Mientras cenaban, los adultos conversaban animadamente, pero de vez en cuando sus miradas se dirigían a los niños, que seguían jugando y hablando con su propia lógica infantil.
—Théo, mia mi ossho —dijo Mireya, sosteniendo un oso de peluche frente a su nuevo amigo.
—Ossgho monito, Mieya —contestó Théo, abrazando su propio juguete.
La noche transcurrió entre risas y charlas. Antoine aprovechaba cada momento para estar cerca de Quetzalli, deslizando su mano sobre la suya o besándole suavemente el lóbulo de la oreja cuando nadie miraba.
—Me encantaría quitarte ese vestido ahora mismo —le murmuró en un momento, provocando que Quetzalli se ruborizara y sonriera nerviosa.
Finalmente, después de una cena deliciosa y momentos de juego inolvidables, Antoine pidió a todos que se dirigieran a la mesa principal para el postre. La reunión continuó con alegría, mostrando la belleza de la vida en familia y el amor que compartían todos juntos.
Cuando y’ estaban todos sentados en la mesa principal del jardín, especialmente preparada por Antoine, su padre, Jan Luca, levantó una copa y preguntó con curiosidad:
—Antoine, ¿a qué se debe esta maravillosa reunión?
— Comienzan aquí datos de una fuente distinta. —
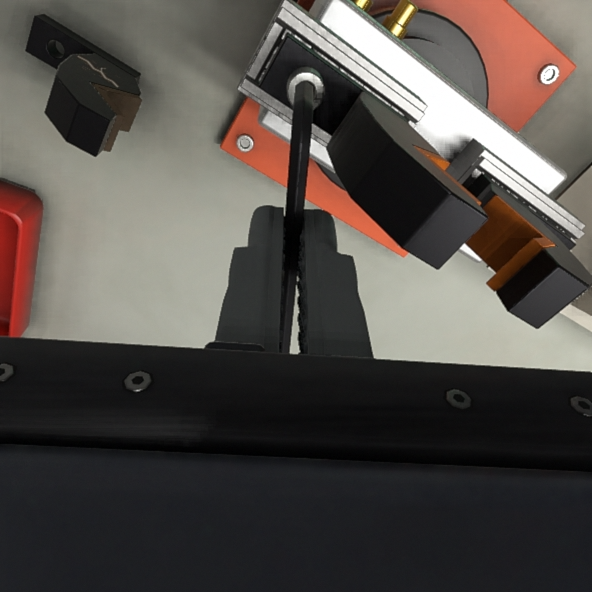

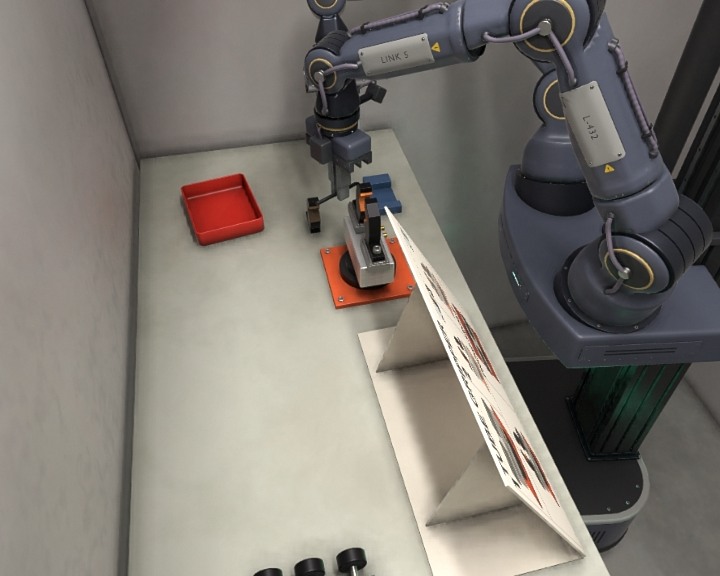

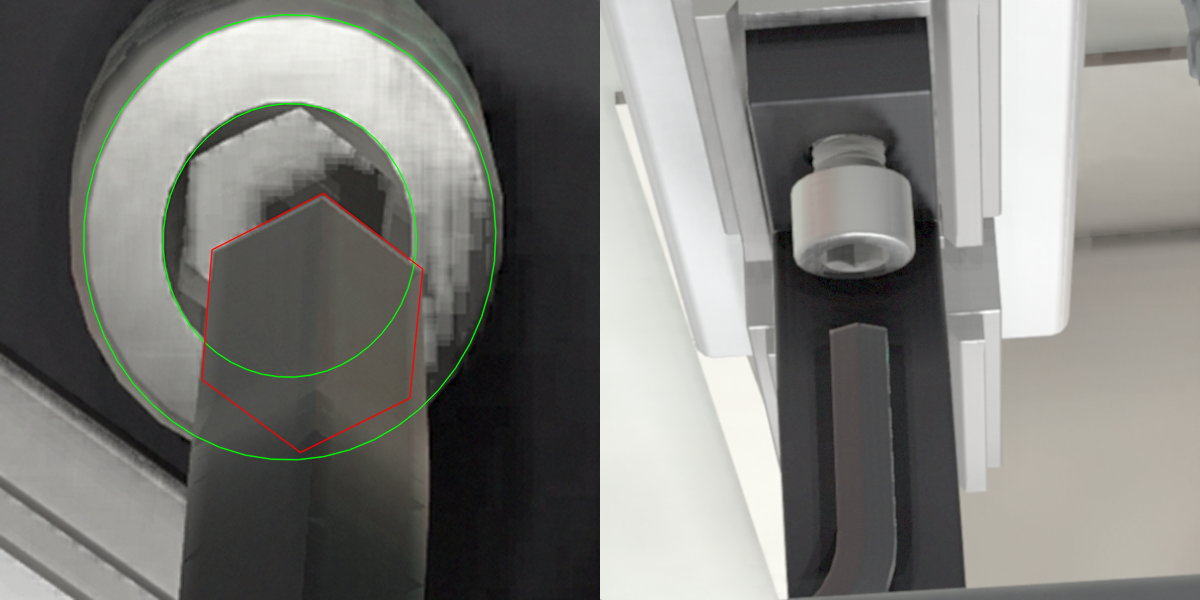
Antoine, que lucía un traje negro hecho a medida que destacaba su cuerpo musculoso, se levantó. El traje, perfectamente ajustado, tenía un toque elegante y moderno, con una camisa blanca y una corbata delgada que acentuaban su atractivo natural. Sus zapatos negros de charol brillaban bajo las luces del jardín.
—Esta reunión es una sorpresa para la mujer que amo —dijo Antoine, volteando para mirar a Quetzalli, quien estaba visiblemente sorprendida.
Los ojos de todos se volvieron hacia Quetzalli, que lucía maravillosa en su vestido negro, y luego de regreso a Antoine, quien sonrió con ternura y confianza. De repente, las luces del jardín se atenuaron y una suave música francesa comenzó a sonar. Antoine tomó la mano de Quetzalli y la guio hasta un rincón del jardín, donde una cortina de luces ocultaba algo especial.
—Quetzalli, desde el momento en que te conocí, supe que eras especial. Cada día a tu lado ha sido una bendición. No sé si el destino, dios o hasta Elise te envío, pero tu amor, tu paciencia, y la manera en que cuidas de Mireya han llenado mi vida de una felicidad que nunca imaginé posible.
Antoine hizo una señal y las luces se encendieron, revelando un hermoso arco decorado con flores blancas y lilas, y una fuente que lanzaba chorros de agua iluminados por luces de colores.
—Quetzalli, quiero pasar el resto de mi vida contigo. Quiero que seamos una familia, no solo de corazón, sino también en nombre.
Antoine se arrodilló, sacando una pequeña caja de terciopelo negro de su bolsillo. Al abrirla, un anillo de diamantes brilló bajo las luces del jardín.